Итак, подведем предварительные итоги. Существует оптимистическая версия постмодерна, основанная на традиции отрицания ( или преодоления) модерна. Если эта традиция представлена как непрерывная линия у некоторых современных теоретиков "консервативной революции", то в случае "новых левых" она воплощается скорее в тенденции к "прогрессивному скачку вперед", за рамки развития, имманентно присущие эпохе модерна и распознанные как ограничительные рубежи. Поэтому существует тенденция противопоставлять "постмодерн" как проект, как интеллектуальное усилие, как "озарение", как стиль, как "активность" иным модальностям ультрасовременной эпохи, которые, в свою очередь, определяют пассивную, фоновую, "негативную" реальность, воплощенную в соответствующих концептах "пост-истории" и "постиндустриального общества".

Теперь все эти три понятия могут быть иерархизированы. Если рассматривать постмодерн как явление синонимичное и "гомологичное" пост-истории (Бодрийяра или Фукуямы) и постиндустриальному обществу, то мы можем говорить о "пассивном постмодернизме", "фоновом постмодернизме", "пессимистическом постмодернизме". Такой "постмодернизм" строго совпал бы с культурой, полностью рекуперированной технократическим гиперкапиталистическим проектом постиндустриального общества (об этом выразительно писал Арнольд Гелен). Совершенно очевидно, что нечто подобное явно существует и, быть может, является наиболее выразительным и бросающимся в глаза элементом нашей эпохи.

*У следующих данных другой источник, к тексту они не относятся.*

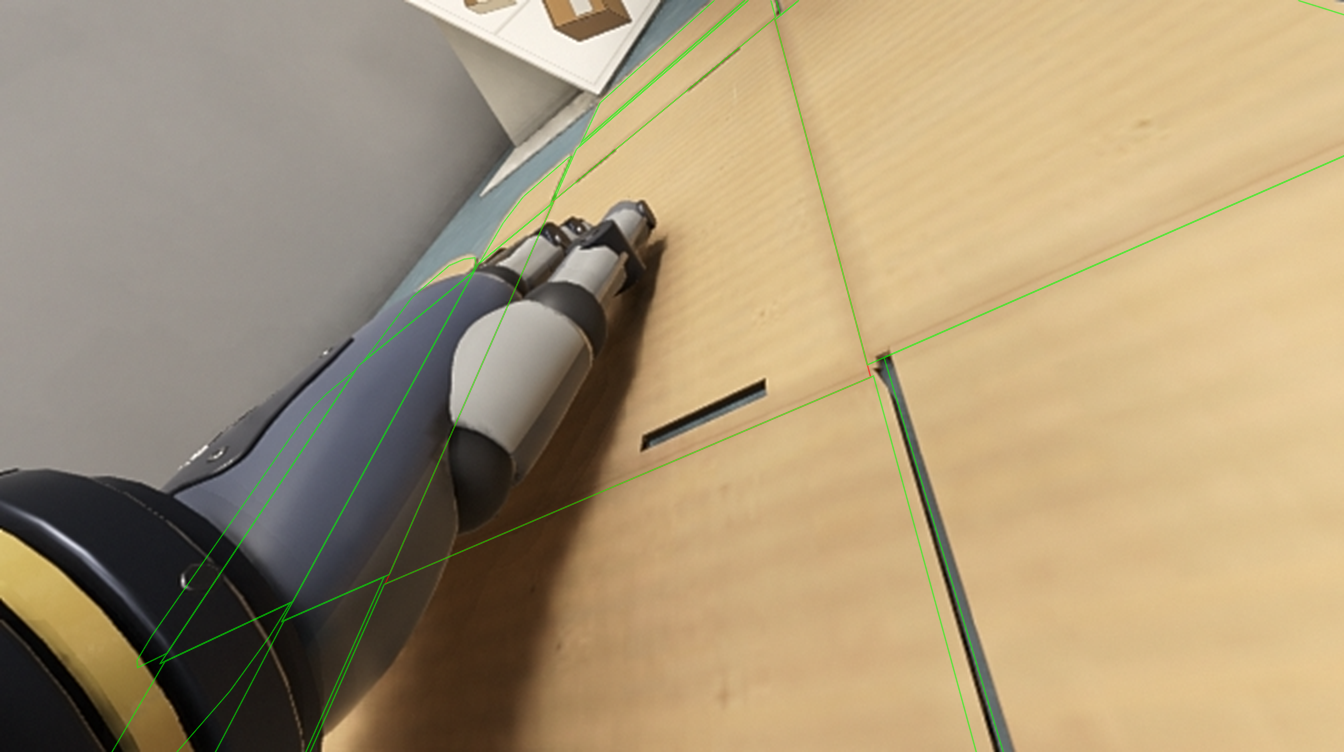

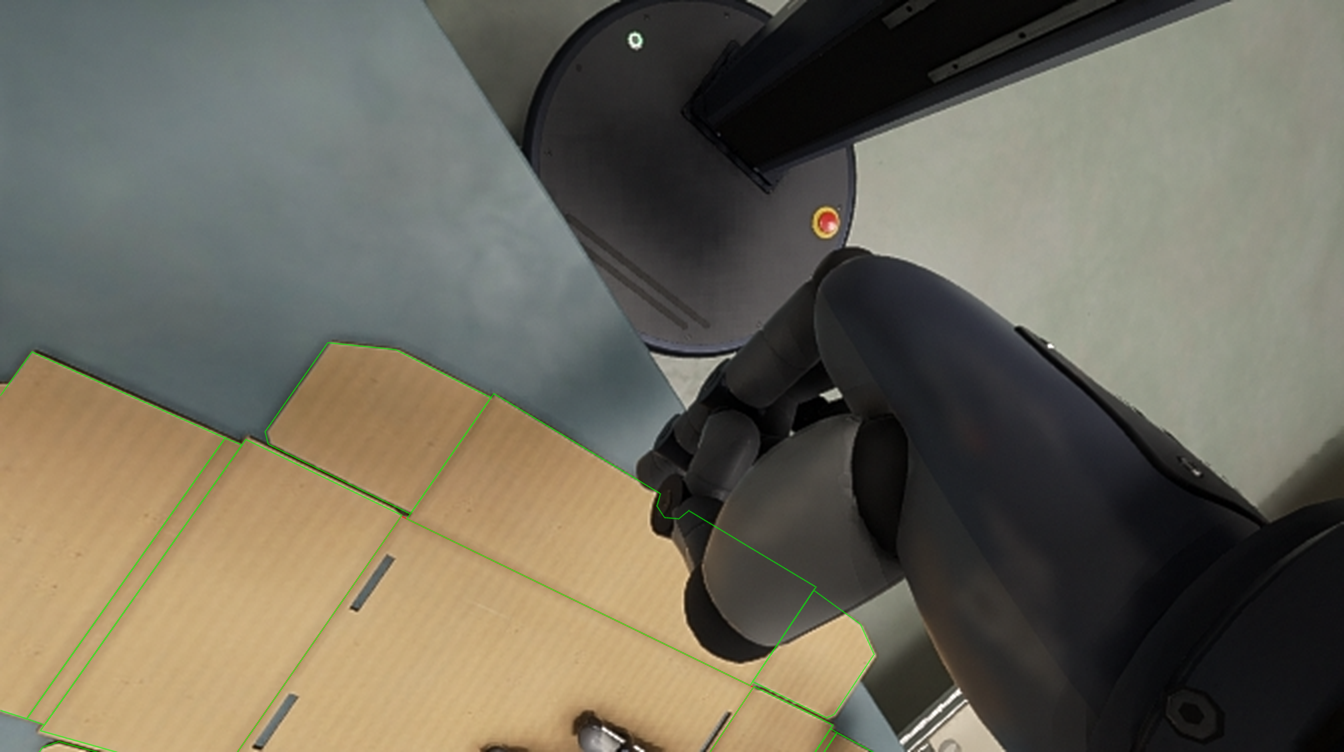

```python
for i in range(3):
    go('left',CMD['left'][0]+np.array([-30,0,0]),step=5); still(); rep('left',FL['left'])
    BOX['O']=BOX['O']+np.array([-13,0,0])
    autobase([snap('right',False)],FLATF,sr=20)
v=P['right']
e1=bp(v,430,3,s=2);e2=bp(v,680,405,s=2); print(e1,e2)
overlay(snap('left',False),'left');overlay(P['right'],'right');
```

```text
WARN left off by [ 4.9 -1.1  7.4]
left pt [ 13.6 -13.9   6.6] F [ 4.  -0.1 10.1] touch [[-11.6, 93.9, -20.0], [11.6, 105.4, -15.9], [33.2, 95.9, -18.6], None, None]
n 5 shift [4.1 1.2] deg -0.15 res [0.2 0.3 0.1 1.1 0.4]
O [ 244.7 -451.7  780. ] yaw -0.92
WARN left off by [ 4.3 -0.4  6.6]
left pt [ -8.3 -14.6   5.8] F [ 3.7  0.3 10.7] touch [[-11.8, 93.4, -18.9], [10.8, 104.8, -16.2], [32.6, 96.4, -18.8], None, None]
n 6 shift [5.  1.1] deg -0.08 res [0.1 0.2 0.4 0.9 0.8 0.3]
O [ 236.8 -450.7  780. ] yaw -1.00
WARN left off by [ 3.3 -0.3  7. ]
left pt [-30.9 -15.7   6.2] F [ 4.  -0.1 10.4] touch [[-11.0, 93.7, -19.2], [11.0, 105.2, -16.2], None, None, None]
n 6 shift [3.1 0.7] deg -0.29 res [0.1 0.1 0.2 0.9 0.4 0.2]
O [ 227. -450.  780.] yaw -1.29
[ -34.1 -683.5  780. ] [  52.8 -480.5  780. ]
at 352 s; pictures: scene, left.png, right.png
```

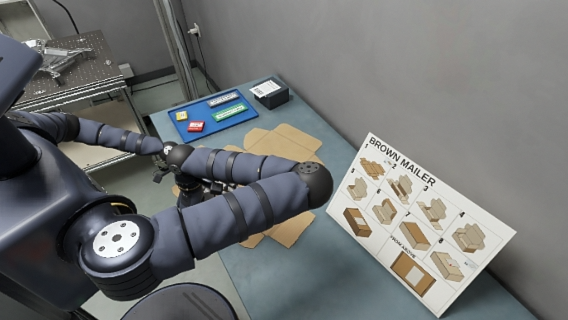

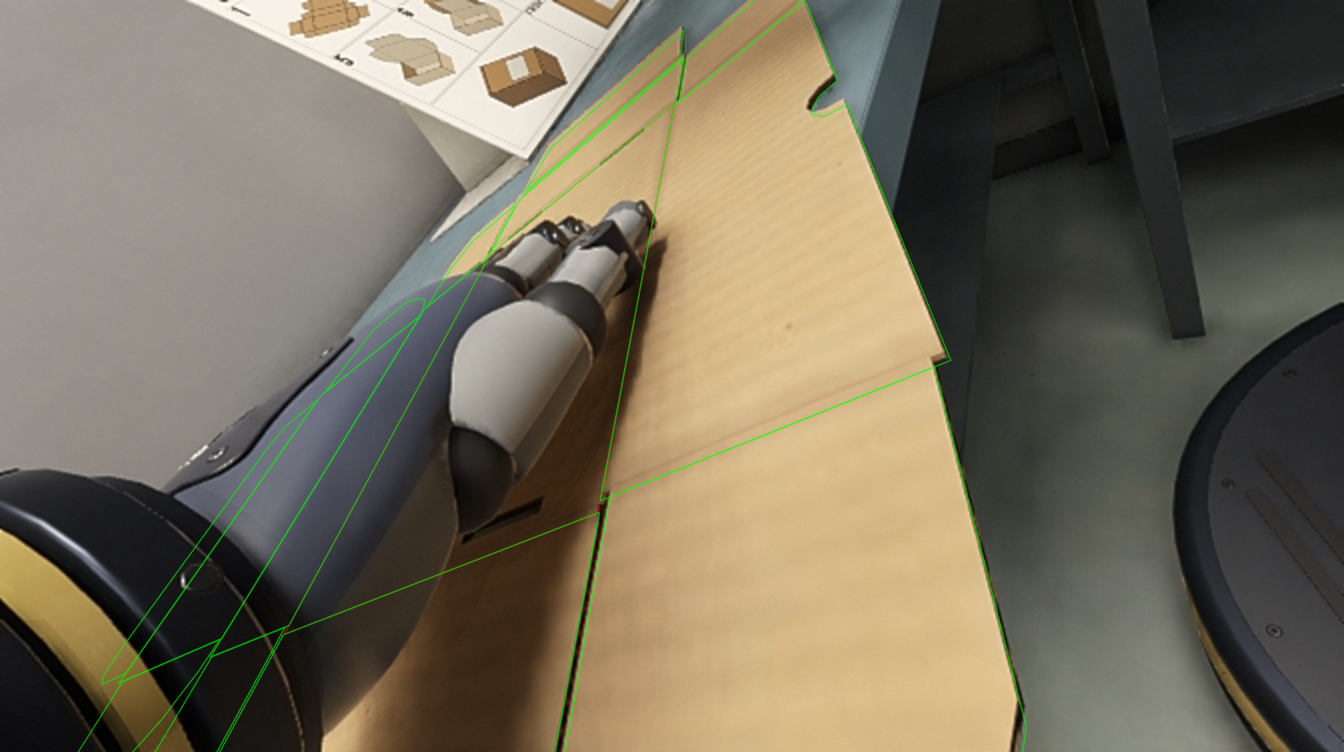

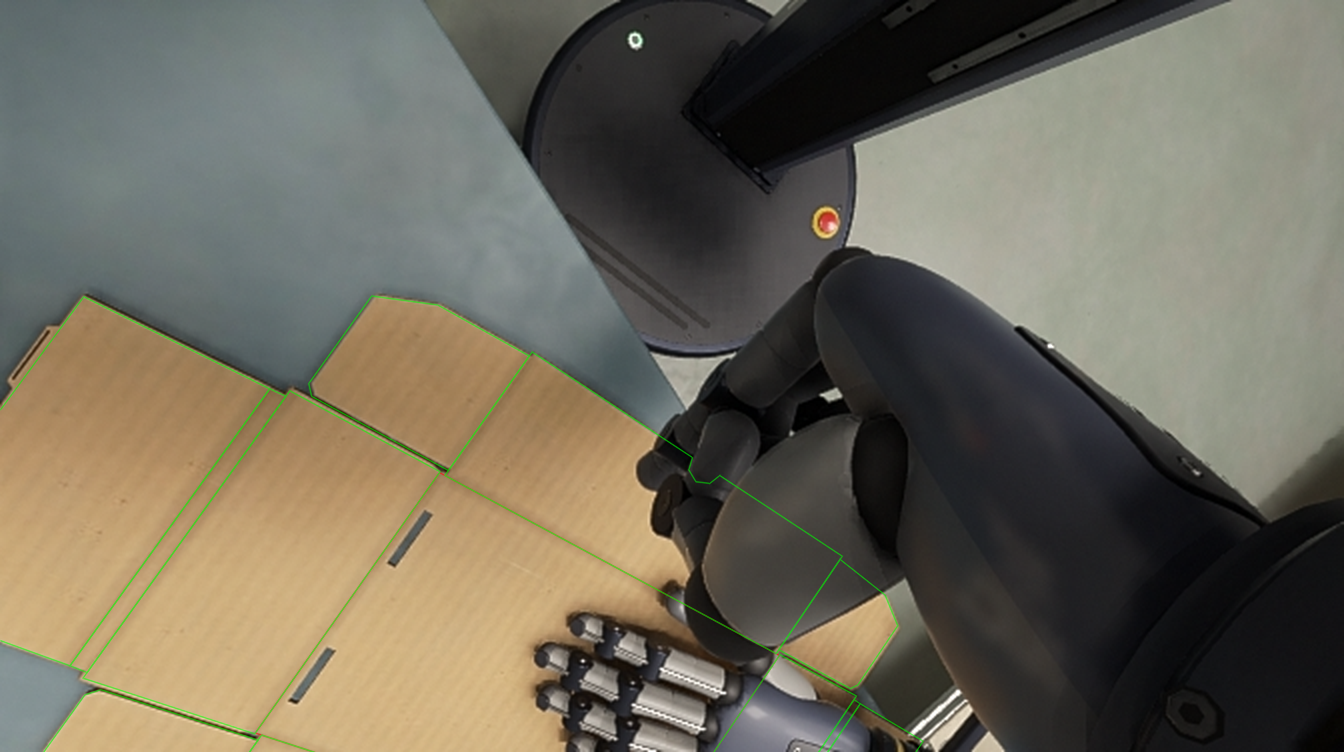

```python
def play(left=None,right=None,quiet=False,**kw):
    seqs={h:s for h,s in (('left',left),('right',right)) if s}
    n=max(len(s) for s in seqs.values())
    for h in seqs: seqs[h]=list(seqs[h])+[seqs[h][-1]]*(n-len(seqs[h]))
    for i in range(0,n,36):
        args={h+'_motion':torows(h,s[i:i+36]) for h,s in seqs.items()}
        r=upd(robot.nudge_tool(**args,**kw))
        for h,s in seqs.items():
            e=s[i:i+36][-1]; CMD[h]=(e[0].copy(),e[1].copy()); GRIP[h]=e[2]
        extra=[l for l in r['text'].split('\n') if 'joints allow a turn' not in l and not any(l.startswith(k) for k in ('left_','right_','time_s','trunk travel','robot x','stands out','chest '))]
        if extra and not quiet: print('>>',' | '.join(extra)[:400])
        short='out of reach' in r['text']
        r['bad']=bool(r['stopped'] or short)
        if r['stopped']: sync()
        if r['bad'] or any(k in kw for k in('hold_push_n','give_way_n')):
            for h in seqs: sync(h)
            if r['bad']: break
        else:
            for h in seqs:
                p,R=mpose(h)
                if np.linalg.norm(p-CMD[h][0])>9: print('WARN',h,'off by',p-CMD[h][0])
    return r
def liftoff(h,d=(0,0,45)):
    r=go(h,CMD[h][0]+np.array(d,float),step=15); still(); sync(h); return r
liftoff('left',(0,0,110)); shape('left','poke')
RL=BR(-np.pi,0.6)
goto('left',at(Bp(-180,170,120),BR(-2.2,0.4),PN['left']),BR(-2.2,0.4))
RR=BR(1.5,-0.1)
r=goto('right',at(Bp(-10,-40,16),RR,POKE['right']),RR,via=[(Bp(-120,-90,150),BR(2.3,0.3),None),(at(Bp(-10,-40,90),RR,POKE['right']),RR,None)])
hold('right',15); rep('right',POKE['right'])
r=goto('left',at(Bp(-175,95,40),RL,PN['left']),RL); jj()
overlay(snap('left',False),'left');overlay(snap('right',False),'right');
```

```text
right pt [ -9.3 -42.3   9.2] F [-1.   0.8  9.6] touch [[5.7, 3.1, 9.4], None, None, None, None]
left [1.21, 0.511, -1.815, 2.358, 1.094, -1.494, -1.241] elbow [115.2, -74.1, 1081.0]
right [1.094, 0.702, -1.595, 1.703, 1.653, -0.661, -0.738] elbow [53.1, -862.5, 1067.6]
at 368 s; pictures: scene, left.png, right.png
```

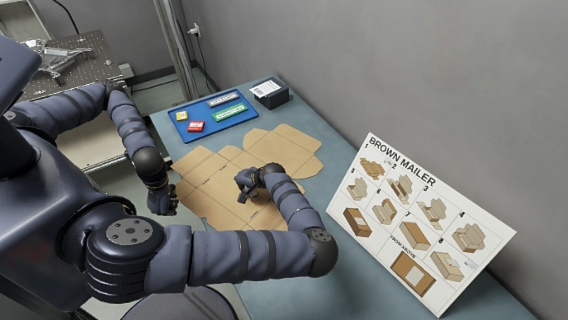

С другой стороны, есть тенденция, напротив, разделять пост-историю и постиндустриальное общество, с одной стороны, и собственно, постмодернизм с другой, рассматривая их как антитезы, как полюса, как противоположности. В таком случае, пост-история и постиндустриальное общество будут синонимами негативных результатов именно "модерна", а постмодерн будет путем преодоления, новым проектом, нонконформистской стратегией, "заданием", "альтернативой". Такой "постмодернизм" можно определить как "активный", "оптимистический", "революционный", "субъектный". И именно на таком понимании сходятся между собой два наиболее радикальных — а это всегда интереснее — фланга современных интеллектуальных полей — "новые правые" и "новые левые". "Новые левые" видят в "активном постмодерне" пришествие освобождающего хаоса, "новые правые" — расчищение пространства для "строительства нового порядка" и "утверждения новой аксиологической структуры".

5. Парентезис — сплавление крайностей

Отклонимся несколько от главной темы и рассмотрим подробнее это совпадение позиций "новых левых" и "новых правых" в вопросе постмодернизма. "Новые левые" и "новые правые" отличаются от "старых" по признаку, который сам по себе может служить наглядной иллюстрацией того, что является сущностью "модерна", Neuzeit. "Старые левые" стремятся расширить классическую рациональность до глобального телеологического проекта, основать максимально разумный и упорядоченный строй, доведя до последних границ основные тенденции Просвещения.

"Старые правые" отталкиваются от очень сходной рационалистической парадигмы, но при этом отрицают "проектный", глобалистский, универсалистский и "прогрессивный" ее аспект. "Старые правые" тяготеют к сохранению исторического статус кво, к укреплению и консолидации уже существующих — социальных, политических, государственных, национальных, экономических и т.д. — структур в той дискретной диспозиции, в которой они фактически пребывают. "Старые правые" могут быть названы "минимальными рационалистами", тогда как "старые левые" — максимальными.